Anyway this won’t do – I don’t know where that soapbox moment came from - I must pull myself together and do some work.

I should really turn off the soundtrack to Mamma Mia. I can’t write with music on … and particularly not when I’m warbling enthusiastically but tunelessly along with it. It’s most off putting.

But I’m rather enjoying it. In my dreams I sing so well ♪ ‘Gimme gimme gimme a man after midnight…’ ♪ although the snorting, mocking laughter that Husband’s just emitted might pour scorn on that idea.

Friday, January 25, 2008

Tagged by Liz

Liz has tagged me. Phew, I'm less bad tempered today, but feeling a bit dry of inspiration, so thank you Liz.

Rules:
Link to the person that tagged you.
Post the rules on your blog.
Share six non-important things/habits/quirks about yourself.
Tag six random people at the end of your post by linking to their blogs.
Let each random person know they have been tagged by leaving a comment on their website.

Liz said: ‘These tags are tough because it is to find things I haven't said before so I repeat myself forgive me.’ She’s right; I can’t think of a thing I haven’t already shared on my blog … so hmmm, let’s see, without mentioning my love affair with tea...

1. I’m obsessed with the colour orange. This started when I was at Art College and did a piece of work on me, myself and I and I realised that I was orange.

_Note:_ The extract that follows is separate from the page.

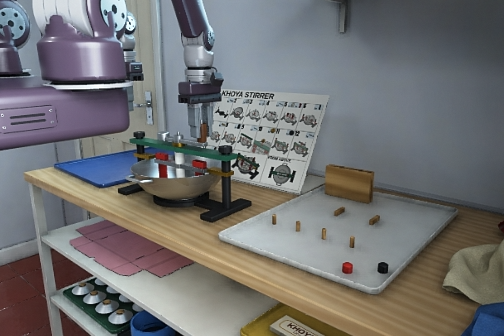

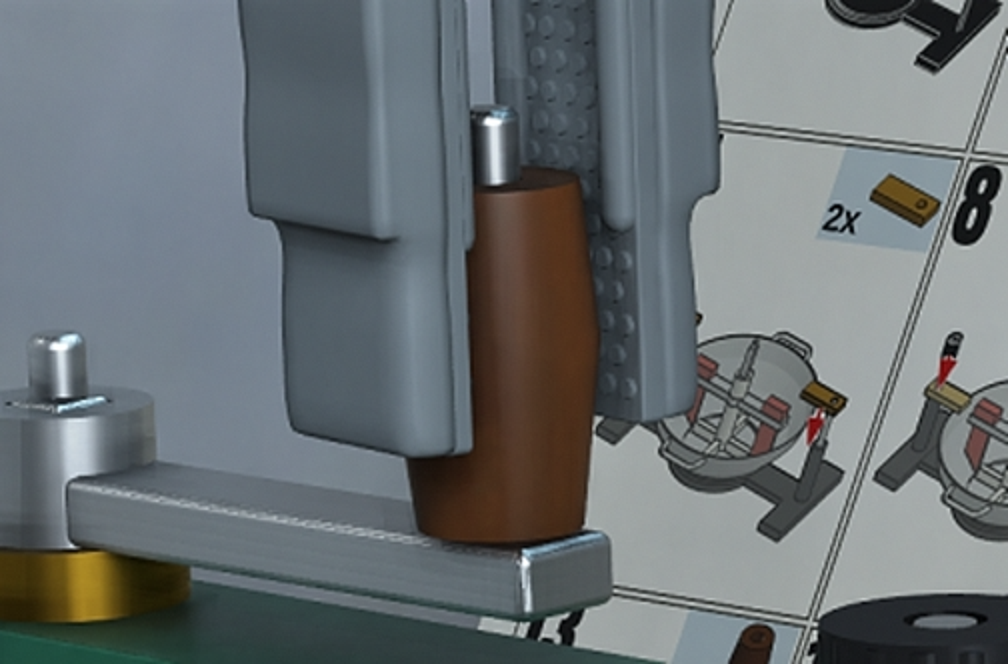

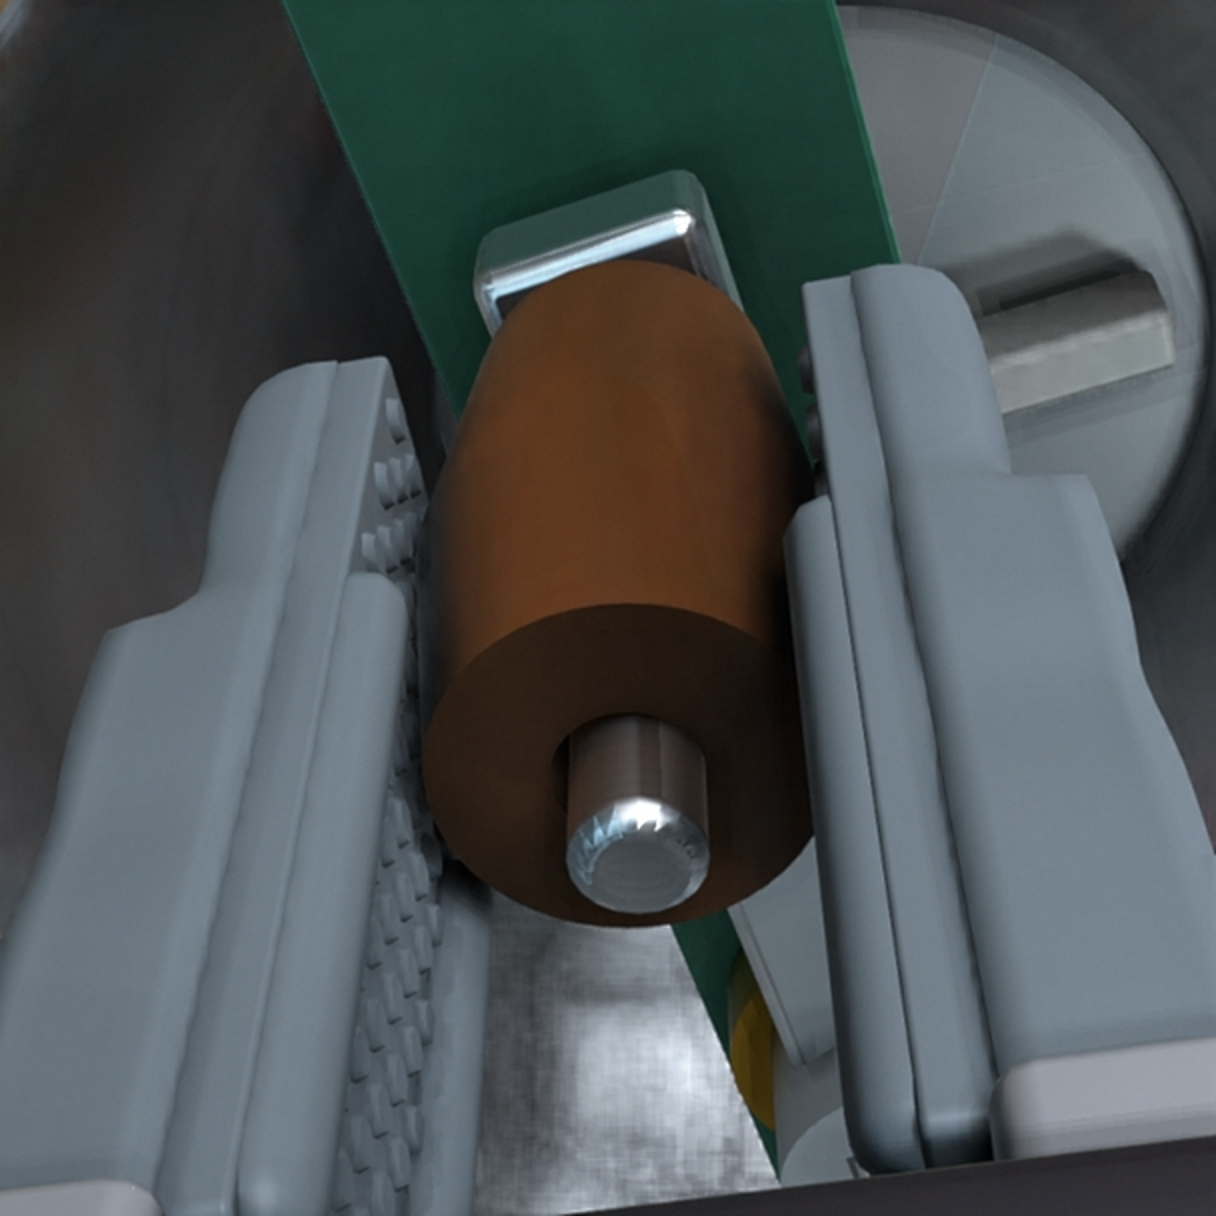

Because my ‘office’ is actually our dressing area I write facing a mirror, which is quite horrific, so I’ve decorated it with the bits of orange stuff that I, family and close friends have bought for me. You can see it somewhere on my blog but I can’t remember where.

2. I thought it was normal to want to make a patchwork quilt out of old teabags? No? Well, it was a relief then to get to Art College and realise that there were other people in this world who wanted to bathe in paint, print with teabags and make sculptures that look like bodily functions. Phew, I thought I was on my own there.

3. I LOVE potatoes. When I worked in York there was a little church that had been turned into a café and resource centre. It had a yummy wholefoody café that I frequented with another potatophile, and we always ate Homity Pie (this is potato pie) and potato salad.

4. I’m a repressed vegetarian. I love veggie foods: particularly lentils and chickpeas and mostly I’m not bothered by meat. But I like roast lamb, (English) sausages, and the odd steak when out, so you see I wouldn’t be a very good veggie. I also blame my family who are all dreadful, confirmed meateaters (apart from daughter who’s tried to give up meat because ‘it’s wrong’ but mostly gone back to it because she loves it.)

5 I sing all the time – it’s a very irritating habit because mostly I sing (badly) only two lines of the same song over and over, or a deeply embarrassing song (Fireman Sam was a big favourite and my children used to sing this to me deliberately so it get stuck in my head and I’d sing it ALL DAY). Or worse: both of those things. I’m not very good at looking cool but still I sometimes try and it often goes horribly wrong because of the singing. In the first few days of Art College, I was sharing an easel with a woman called Sally and as I started to relax, I must’ve started singing because Sally peered round from her side of the easel, and said ‘Are you actually singing Pat-A-Cake, Pat-A-Cake, Baker’s Man?’ Then in Koh Chang for Skyros this Christmas, after my group had gone home, Husband, Yogi David, Julia Bell, and I went off scuba/snorkelling for the day. For lunch we got put down on this perfect desert island, and after lunch it was so hot that some of us went into the water. So as I start to relax, floating about in the warm shallow water yup, you guessed right, I start to sing… until eventually, Julia swims towards me saying: ‘Are you really singing ‘Jingle Bells?’ (It could’ve another tacky Christmas carol, but anyway, you get the picture. And look, it was Julia Bell, and really, I didn’t want to look a total twit. Still, I think it may’ve been a bit late by then.)

6. (Ho hum … What else?) Uhm, I often run out of energy for finishing things?

Tag six people... Pacha, Helen, Yvonne, Cally, Leigh and Angie. Or not if you don't want. I shan't be offended.